Глубокие, как пещеры, виднелись в их нижней части сводчатые амбразуры, в далекой глубине которых находились решетки, а за ними рамы небольших окон. Я видел их в первый раз, и впечатление получилось очень грустно-романтическое и очень внушительное.
«Вот где мне придется теперь сидеть! — подумал я. — Но это лучше, чем в Третьем отделении. Отсюда будет видна часть Невы. И если я доживу до весны, то я буду тогда смотреть из глубины этих ниш, как река вскроется ото льда и по ней будут ходить пароходы. А в Третьем отделении ничего не видно, кроме пустого глухого двора».
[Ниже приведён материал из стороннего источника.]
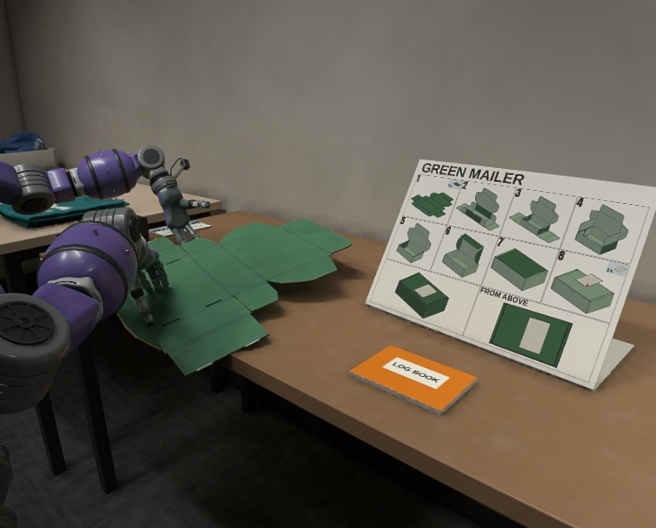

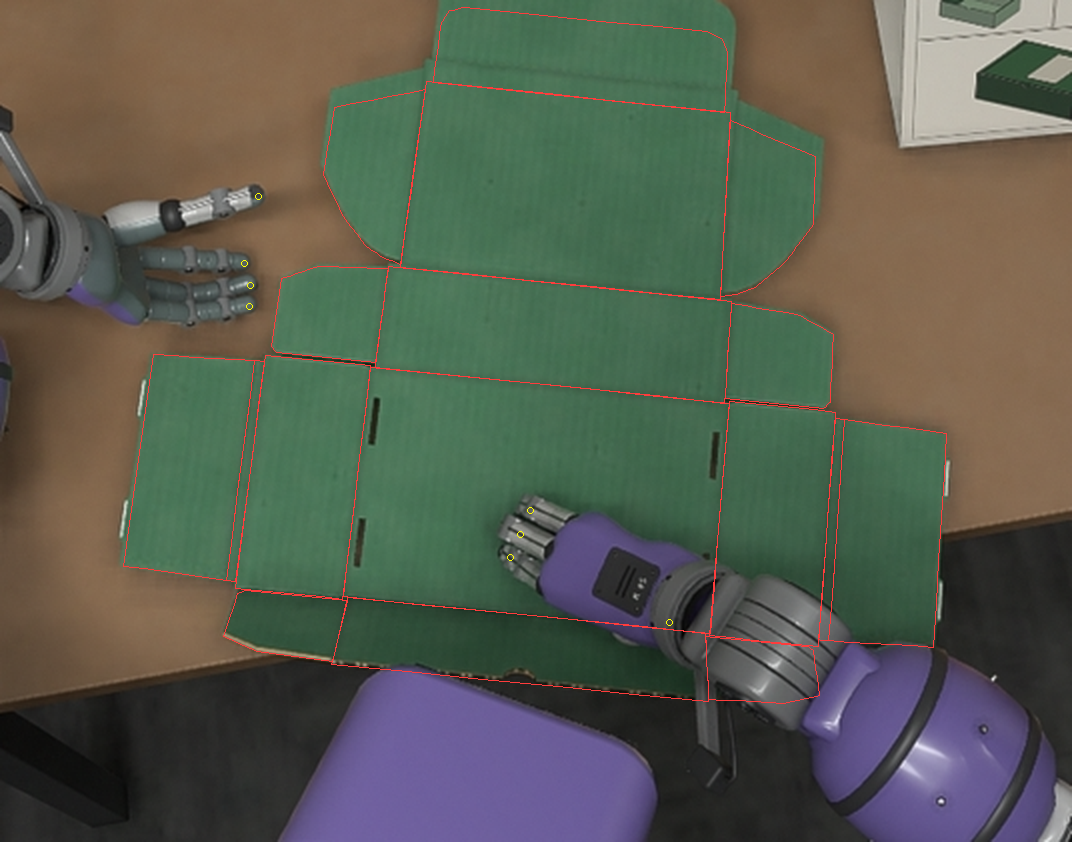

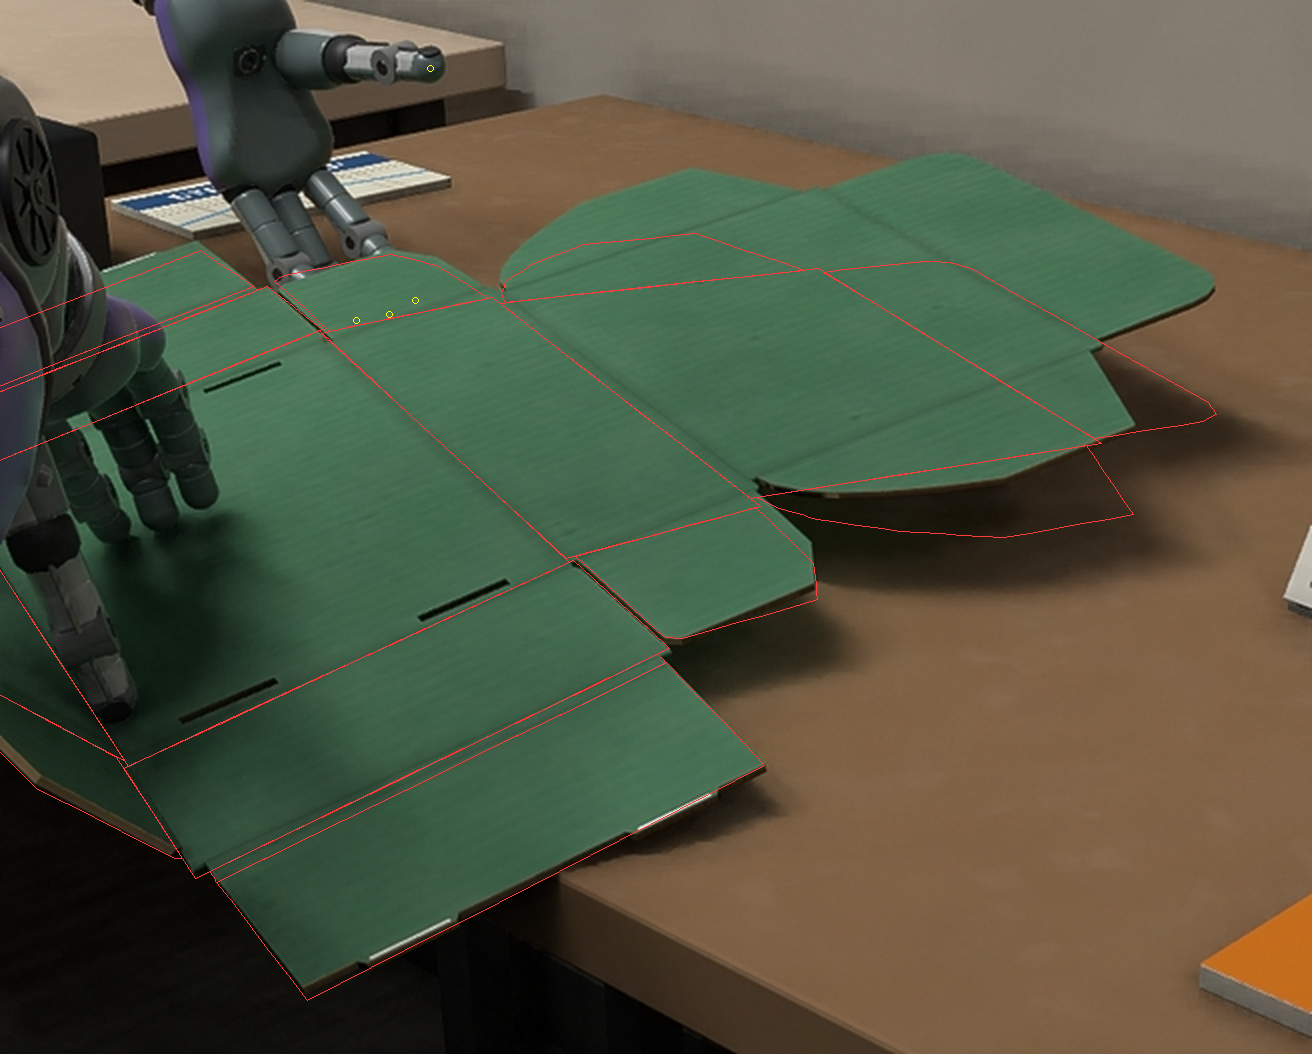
Карета, переехав Неву, направилась в сводчатые внешние ворота бастиона, а затем, миновав какие-то переулки, подъехала к внутренним затворенным воротам, преграждавшим нам дальнейший путь. Они как будто сами собой безмолвно распахнулись перед нами, а затем так же замкнулись, пропустив нас. Мы очутились в узеньком промежутке между большим мрачным зданием направо и другим поменьше. И спереди, и сзади этого недлинного промежутка находились замкнутые ворота.
Мой жандармский офицер отворил ближайшую к нему дверцу кареты, вышел и пригласил меня сделать то же. Мы пошли по темной лестнице и небольшому мрачному коридорчику в мрачный сводчатый зал с запыленными окнами, прямо за которыми подымались стены бастиона, и потому свет проникал только сверху. Посредине стоял длинный стол, покрытый зеленым сукном, а вокруг него ряд стульев с высокими спинками. Несколько таких же стульев стояло около стен.
«Вот где меня будут допрашивать! — пришло мне в голову. — Они будут сидеть кругом этого стола, а меня поставят перед собою с безоконной стороны, и за моей спиной будут жандармы с обнаженными саблями».
Но офицер повел меня дальше, в другую, тоже сводчатую комнату, а потом в третью, где на столе стоял самовар, а за ним сидело человек восемь жандармских офицеров разных чинов и возрастов.
— Вот Морозов! — сказал приведший меня капитан.
— А, Николай Александрович! — как будто обрадовавшись, воскликнул любезно высокий подполковник и протянул мне руку, здороваясь.
Я подал ему свою.
— А вот это мои товарищи! — сказал он, поочередно называя мне по именам своих соседей, причем каждый из них поднимался и, звякнув шпорами, любезно и радостно пожимал мне руку с словами:
— Очень приятно познакомиться!
Я могу сказать, что если бы бомба разорвалась внезапно под сводом этой мрачной залы и осколки ее посыпались кругом меня, то я меньше был бы поражен, чем этим нежданным для меня приемом.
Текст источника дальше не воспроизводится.